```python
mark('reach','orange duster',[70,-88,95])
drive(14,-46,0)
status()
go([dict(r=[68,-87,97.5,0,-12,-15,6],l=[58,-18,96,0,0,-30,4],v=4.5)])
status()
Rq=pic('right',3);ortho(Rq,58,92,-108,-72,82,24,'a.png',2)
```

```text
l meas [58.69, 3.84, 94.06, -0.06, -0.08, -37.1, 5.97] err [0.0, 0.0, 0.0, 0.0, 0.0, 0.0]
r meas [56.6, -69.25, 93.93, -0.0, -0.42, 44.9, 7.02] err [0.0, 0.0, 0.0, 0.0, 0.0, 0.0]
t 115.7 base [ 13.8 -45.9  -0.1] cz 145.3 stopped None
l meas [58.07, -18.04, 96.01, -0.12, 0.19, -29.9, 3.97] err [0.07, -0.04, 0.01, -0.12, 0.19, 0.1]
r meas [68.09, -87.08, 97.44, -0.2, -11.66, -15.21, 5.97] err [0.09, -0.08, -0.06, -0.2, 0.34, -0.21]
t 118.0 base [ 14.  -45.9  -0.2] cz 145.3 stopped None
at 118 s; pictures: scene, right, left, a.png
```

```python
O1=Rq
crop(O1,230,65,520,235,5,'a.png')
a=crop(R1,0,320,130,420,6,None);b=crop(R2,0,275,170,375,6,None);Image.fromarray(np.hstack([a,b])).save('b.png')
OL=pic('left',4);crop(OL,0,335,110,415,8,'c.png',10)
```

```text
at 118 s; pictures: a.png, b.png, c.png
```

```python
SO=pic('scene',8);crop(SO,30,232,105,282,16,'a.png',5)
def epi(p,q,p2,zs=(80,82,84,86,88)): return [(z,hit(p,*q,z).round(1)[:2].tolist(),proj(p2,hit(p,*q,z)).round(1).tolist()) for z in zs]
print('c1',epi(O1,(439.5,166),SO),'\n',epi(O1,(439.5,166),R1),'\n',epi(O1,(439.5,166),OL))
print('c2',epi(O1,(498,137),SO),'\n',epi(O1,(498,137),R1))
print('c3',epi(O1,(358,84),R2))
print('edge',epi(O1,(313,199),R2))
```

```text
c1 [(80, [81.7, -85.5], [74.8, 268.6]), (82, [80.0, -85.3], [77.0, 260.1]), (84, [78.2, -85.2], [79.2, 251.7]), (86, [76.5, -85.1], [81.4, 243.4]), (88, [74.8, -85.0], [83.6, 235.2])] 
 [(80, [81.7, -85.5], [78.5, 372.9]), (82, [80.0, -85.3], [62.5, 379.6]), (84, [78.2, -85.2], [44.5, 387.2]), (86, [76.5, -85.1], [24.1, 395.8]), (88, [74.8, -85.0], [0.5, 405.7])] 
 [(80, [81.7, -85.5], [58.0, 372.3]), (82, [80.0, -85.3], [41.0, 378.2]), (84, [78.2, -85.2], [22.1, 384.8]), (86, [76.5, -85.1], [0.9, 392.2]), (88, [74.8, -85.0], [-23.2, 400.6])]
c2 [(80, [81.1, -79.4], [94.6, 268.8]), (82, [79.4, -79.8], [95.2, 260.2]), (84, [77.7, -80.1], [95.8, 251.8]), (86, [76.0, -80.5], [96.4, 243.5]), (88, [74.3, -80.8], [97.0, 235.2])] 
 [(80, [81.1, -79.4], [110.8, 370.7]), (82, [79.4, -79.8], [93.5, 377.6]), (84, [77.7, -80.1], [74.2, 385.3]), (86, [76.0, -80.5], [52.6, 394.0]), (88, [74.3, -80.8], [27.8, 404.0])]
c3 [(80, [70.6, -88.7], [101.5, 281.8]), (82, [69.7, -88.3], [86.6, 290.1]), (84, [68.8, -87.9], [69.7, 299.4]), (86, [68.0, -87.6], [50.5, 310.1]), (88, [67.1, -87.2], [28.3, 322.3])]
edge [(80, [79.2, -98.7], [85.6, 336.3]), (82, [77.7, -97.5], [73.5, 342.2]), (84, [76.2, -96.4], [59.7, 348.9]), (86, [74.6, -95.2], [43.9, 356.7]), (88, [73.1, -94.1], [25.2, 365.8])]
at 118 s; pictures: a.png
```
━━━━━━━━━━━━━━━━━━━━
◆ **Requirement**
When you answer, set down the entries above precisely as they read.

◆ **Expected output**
```python
mark('reach','orange duster',[70,-88,95])
drive(14,-46,0)
status()
go([dict(r=[68,-87,97.5,0,-12,-15,6],l=[58,-18,96,0,0,-30,4],v=4.5)])
status()
Rq=pic('right',3);ortho(Rq,58,92,-108,-72,82,24,'a.png',2)
```

```text
l meas [58.69, 3.84, 94.06, -0.06, -0.08, -37.1, 5.97] err [0.0, 0.0, 0.0, 0.0, 0.0, 0.0]
r meas [56.6, -69.25, 93.93, -0.0, -0.42, 44.9, 7.02] err [0.0, 0.0, 0.0, 0.0, 0.0, 0.0]
t 115.7 base [ 13.8 -45.9  -0.1] cz 145.3 stopped None
l meas [58.07, -18.04, 96.01, -0.12, 0.19, -29.9, 3.97] err [0.07, -0.04, 0.01, -0.12, 0.19, 0.1]
r meas [68.09, -87.08, 97.44, -0.2, -11.66, -15.21, 5.97] err [0.09, -0.08, -0.06, -0.2, 0.34, -0.21]
t 118.0 base [ 14.  -45.9  -0.2] cz 145.3 stopped None
at 118 s; pictures: scene, right, left, a.png
```

```python
O1=Rq
crop(O1,230,65,520,235,5,'a.png')
a=crop(R1,0,320,130,420,6,None);b=crop(R2,0,275,170,375,6,None);Image.fromarray(np.hstack([a,b])).save('b.png')
OL=pic('left',4);crop(OL,0,335,110,415,8,'c.png',10)
```

```text
at 118 s; pictures: a.png, b.png, c.png
```

```python
SO=pic('scene',8);crop(SO,30,232,105,282,16,'a.png',5)
def epi(p,q,p2,zs=(80,82,84,86,88)): return [(z,hit(p,*q,z).round(1)[:2].tolist(),proj(p2,hit(p,*q,z)).round(1).tolist()) for z in zs]
print('c1',epi(O1,(439.5,166),SO),'\n',epi(O1,(439.5,166),R1),'\n',epi(O1,(439.5,166),OL))
print('c2',epi(O1,(498,137),SO),'\n',epi(O1,(498,137),R1))
print('c3',epi(O1,(358,84),R2))
print('edge',epi(O1,(313,199),R2))
```

```text
c1 [(80, [81.7, -85.5], [74.8, 268.6]), (82, [80.0, -85.3], [77.0, 260.1]), (84, [78.2, -85.2], [79.2, 251.7]), (86, [76.5, -85.1], [81.4, 243.4]), (88, [74.8, -85.0], [83.6, 235.2])] 
 [(80, [81.7, -85.5], [78.5, 372.9]), (82, [80.0, -85.3], [62.5, 379.6]), (84, [78.2, -85.2], [44.5, 387.2]), (86, [76.5, -85.1], [24.1, 395.8]), (88, [74.8, -85.0], [0.5, 405.7])] 
 [(80, [81.7, -85.5], [58.0, 372.3]), (82, [80.0, -85.3], [41.0, 378.2]), (84, [78.2, -85.2], [22.1, 384.8]), (86, [76.5, -85.1], [0.9, 392.2]), (88, [74.8, -85.0], [-23.2, 400.6])]
c2 [(80, [81.1, -79.4], [94.6, 268.8]), (82, [79.4, -79.8], [95.2, 260.2]), (84, [77.7, -80.1], [95.8, 251.8]), (86, [76.0, -80.5], [96.4, 243.5]), (88, [74.3, -80.8], [97.0, 235.2])] 
 [(80, [81.1, -79.4], [110.8, 370.7]), (82, [79.4, -79.8], [93.5, 377.6]), (84, [77.7, -80.1], [74.2, 385.3]), (86, [76.0, -80.5], [52.6, 394.0]), (88, [74.3, -80.8], [27.8, 404.0])]
c3 [(80, [70.6, -88.7], [101.5, 281.8]), (82, [69.7, -88.3], [86.6, 290.1]), (84, [68.8, -87.9], [69.7, 299.4]), (86, [68.0, -87.6], [50.5, 310.1]), (88, [67.1, -87.2], [28.3, 322.3])]
edge [(80, [79.2, -98.7], [85.6, 336.3]), (82, [77.7, -97.5], [73.5, 342.2]), (84, [76.2, -96.4], [59.7, 348.9]), (86, [74.6, -95.2], [43.9, 356.7]), (88, [73.1, -94.1], [25.2, 365.8])]
at 118 s; pictures: a.png
```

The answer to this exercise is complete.